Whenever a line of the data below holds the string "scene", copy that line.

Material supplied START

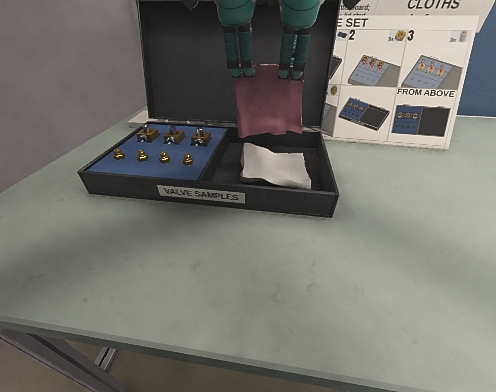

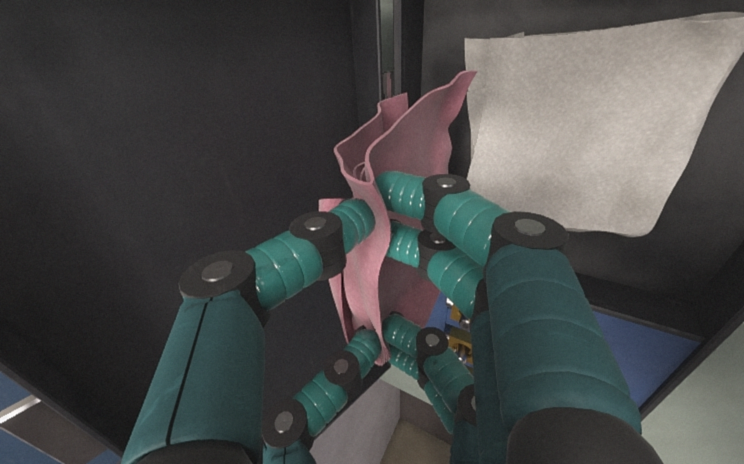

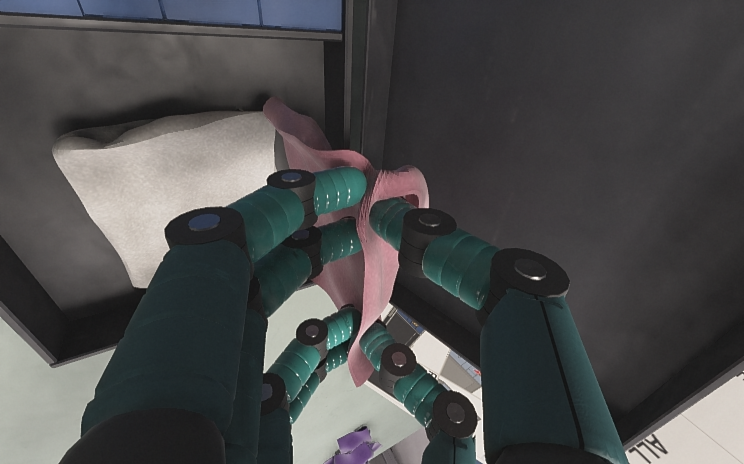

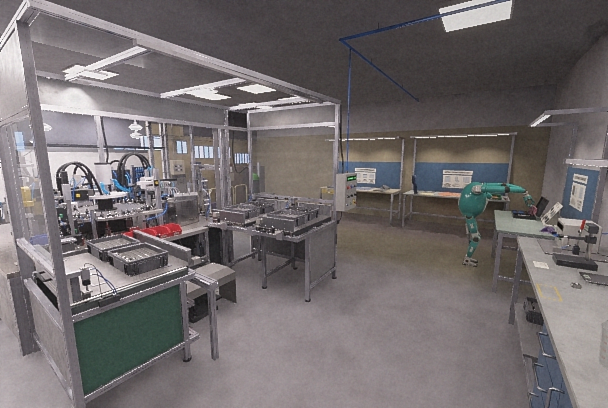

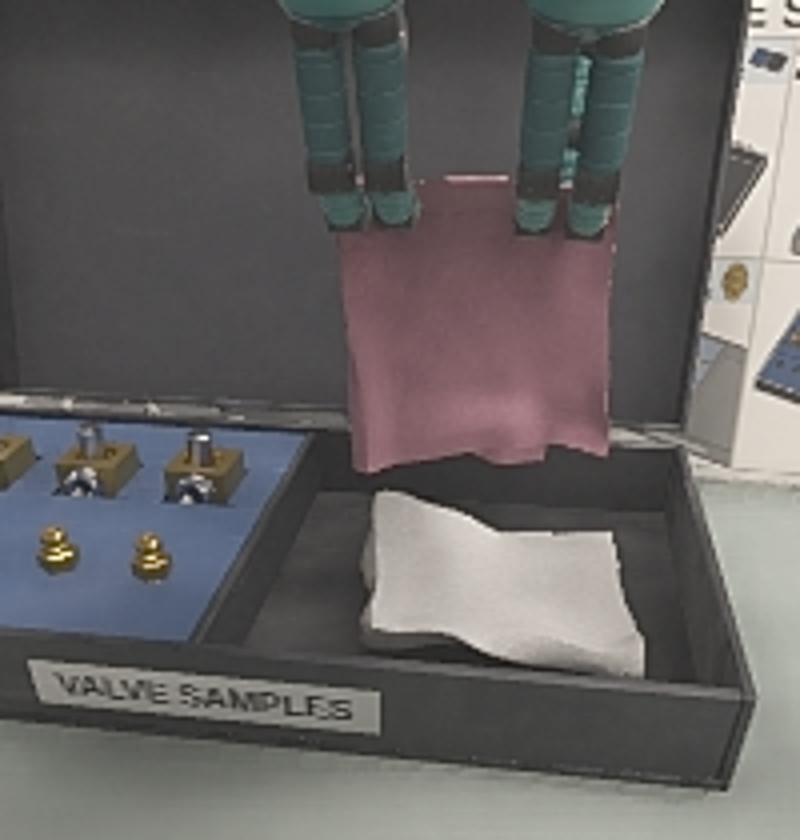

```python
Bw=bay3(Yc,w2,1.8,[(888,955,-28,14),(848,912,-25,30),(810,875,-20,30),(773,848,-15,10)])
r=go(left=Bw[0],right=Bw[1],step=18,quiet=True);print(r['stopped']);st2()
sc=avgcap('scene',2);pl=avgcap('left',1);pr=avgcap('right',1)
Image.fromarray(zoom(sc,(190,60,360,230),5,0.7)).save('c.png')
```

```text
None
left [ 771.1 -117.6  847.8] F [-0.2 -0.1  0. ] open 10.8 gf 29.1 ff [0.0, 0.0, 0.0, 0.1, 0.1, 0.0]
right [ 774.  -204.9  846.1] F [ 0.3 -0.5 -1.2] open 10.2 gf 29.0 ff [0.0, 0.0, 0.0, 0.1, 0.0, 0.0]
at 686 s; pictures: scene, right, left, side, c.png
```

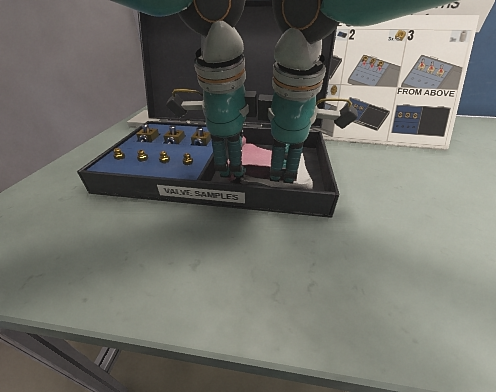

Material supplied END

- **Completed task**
sc=avgcap('scene',2);pl=avgcap('left',1);pr=avgcap('right',1)
at 686 s; pictures: scene, right, left, side, c.png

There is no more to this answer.